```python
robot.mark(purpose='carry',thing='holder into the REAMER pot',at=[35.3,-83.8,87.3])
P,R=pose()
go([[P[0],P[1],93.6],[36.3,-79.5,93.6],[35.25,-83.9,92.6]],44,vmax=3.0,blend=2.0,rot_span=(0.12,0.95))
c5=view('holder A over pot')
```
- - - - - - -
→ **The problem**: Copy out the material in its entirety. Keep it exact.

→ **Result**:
```python
robot.mark(purpose='carry',thing='holder into the REAMER pot',at=[35.3,-83.8,87.3])
P,R=pose()
go([[P[0],P[1],93.6],[36.3,-79.5,93.6],[35.25,-83.9,92.6]],44,vmax=3.0,blend=2.0,rot_span=(0.12,0.95))
c5=view('holder A over pot')
```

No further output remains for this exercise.